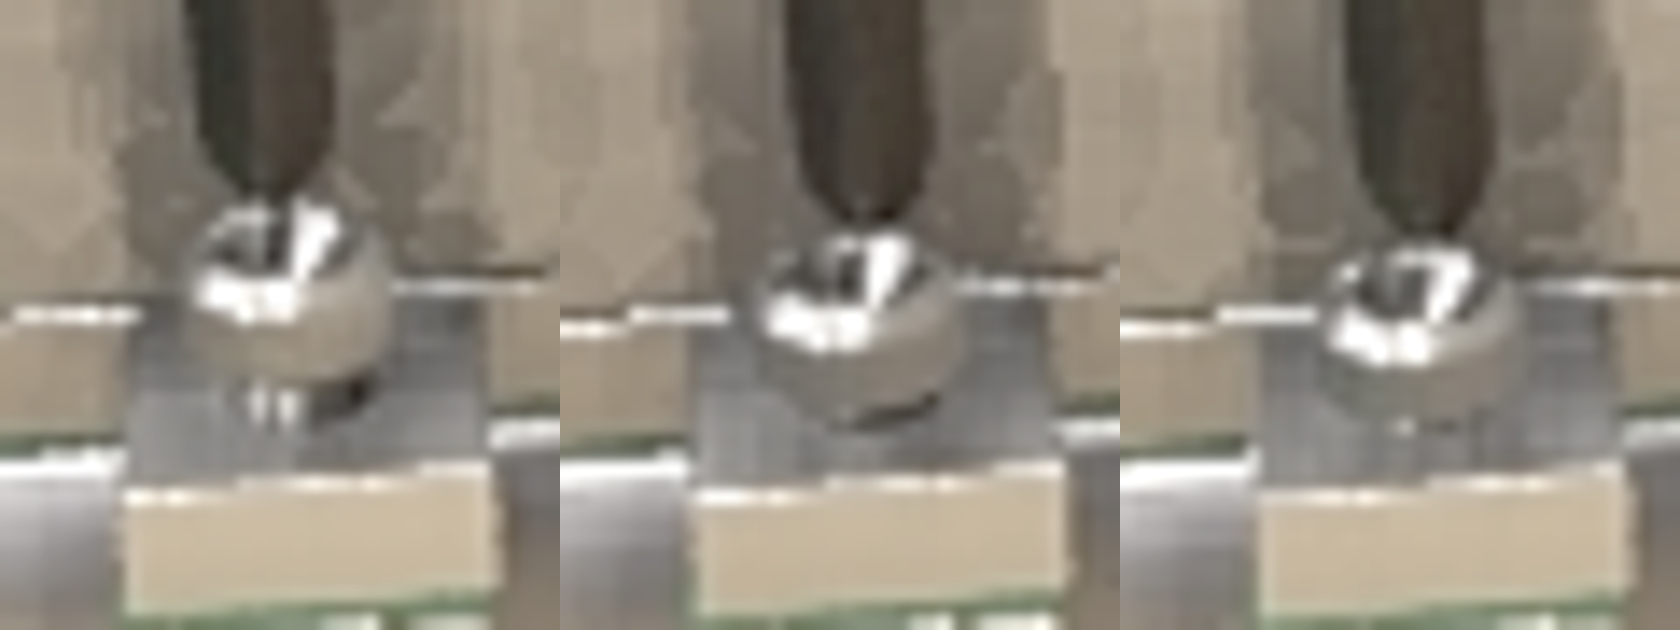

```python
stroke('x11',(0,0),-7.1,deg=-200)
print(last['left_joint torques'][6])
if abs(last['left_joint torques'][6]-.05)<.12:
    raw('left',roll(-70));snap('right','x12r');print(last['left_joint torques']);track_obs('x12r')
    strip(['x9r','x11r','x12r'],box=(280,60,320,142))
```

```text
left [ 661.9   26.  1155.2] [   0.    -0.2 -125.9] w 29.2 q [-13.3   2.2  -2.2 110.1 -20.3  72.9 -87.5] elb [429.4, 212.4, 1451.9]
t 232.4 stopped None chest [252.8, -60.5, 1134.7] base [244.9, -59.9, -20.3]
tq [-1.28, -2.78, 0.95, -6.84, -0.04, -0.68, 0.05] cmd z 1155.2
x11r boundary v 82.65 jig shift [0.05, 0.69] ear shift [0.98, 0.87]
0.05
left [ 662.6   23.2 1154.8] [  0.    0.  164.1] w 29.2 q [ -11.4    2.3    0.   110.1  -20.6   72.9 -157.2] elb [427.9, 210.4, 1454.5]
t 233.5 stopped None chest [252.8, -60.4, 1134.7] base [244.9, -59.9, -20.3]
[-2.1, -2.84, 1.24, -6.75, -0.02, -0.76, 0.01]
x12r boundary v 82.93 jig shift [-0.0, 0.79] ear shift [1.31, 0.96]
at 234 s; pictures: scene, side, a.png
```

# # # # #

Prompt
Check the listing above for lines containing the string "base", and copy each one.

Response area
t 232.4 stopped None chest [252.8, -60.5, 1134.7] base [244.9, -59.9, -20.3]
t 233.5 stopped None chest [252.8, -60.4, 1134.7] base [244.9, -59.9, -20.3]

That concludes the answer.